Lo que a este catedrático le resultaba sorprendente era ver todos estas
propuestas “juntas y en el Boletín Oficial del Estado”.
La tramitación parlamentaria del
texto legal resulto muy laboriosa. Una gran parte de los diputados, y la
mayoría de los de la oposición eran funcionarios públicos. Todo funcionario
cree, por definición, ser un experto en las materias que afectan a su carrera,
y si es diputado tiende a prestar particular atención a aquellas cuestiones que
le afectan personalmente. Así las discusiones fueron tediosas y difíciles. Se
intentó un acuerdo con Alianza Popular, lo que hubiera resultado muy
beneficioso, pero en última instancia esto no fue posible[1]
y las medidas salieron adelante apoyadas únicamente por los votos del Partido
Socialista.
El origen de las desventuras de
la Ley 30/1984 está, en mi opinión, en el peculiar procedimiento de elaboración
que se seguía, y que me temo continua vigente en la Administración Pública
española, para la confección de las normas legales. Carecemos de los estudios y
análisis previos que garanticen su
aplicabilidad.
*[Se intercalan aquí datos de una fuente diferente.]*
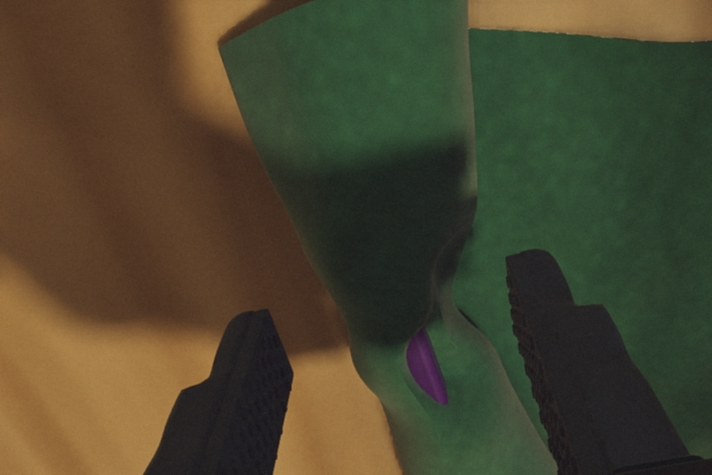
No disponemos aquí de instrumentos como los libros verdes, o de
cualquier otro color, en que el gobierno de turno presenta sus propuestas y
espera a haber recibido toda clase de objeciones antes de redactar un proyecto
de ley. Tampoco gozamos de la tradición de aplicar las medidas con carácter
provisional mediante “experiencias piloto” que permitan valorar el
funcionamiento del la
norma. Nada de esto era habitual en el procedimiento de
elaboración de normas en 1982. Si lo hubiera sido probablemente la Ley hubiera
tenido un destino diferente. De todas estas cosas no cabe culpar
particularmente al equipo que la elaboró, porque lo cierto es que en todos los
ministerios se actuaba de manera semejante. Las técnicas que ahora constituyen
el llamado “Análisis de impacto de las normas” eran entonces totalmente
desconocidas entre nosotros y mucho me temo que en estos momentos, aún teniendo
noticia de ellas, se utilicen escasamente. Las leyes entonces vigentes que
regulaban la elaboración de normas se
limitaban a prescribir la necesidad de que estas fueran acompañadas de una
memoria que justificase su “acierto y necesidad”. No había ningún desarrollo
normativo que precisase como se
determinaba la necesidad ni en que consistía el acierto y que estudios hubiesen
de realizarse para garantizar tan razonables características[2]
.
Ocurre que la legislación sobre
función pública es especialmente sensible a la ausencia de información y la
falta de datos previos origina que en muchas ocasiones la norma aprobada sea
imposible de cumplir. Esto se hizo patente en la Ley 30/1984 pero también en
todas las anteriores. La tradición habitual en España ha consistido en que
sucesivas Leyes de Presupuestos suspendiesen año, tras año la vigencia de
aquellos preceptos que resultaban inaplicables.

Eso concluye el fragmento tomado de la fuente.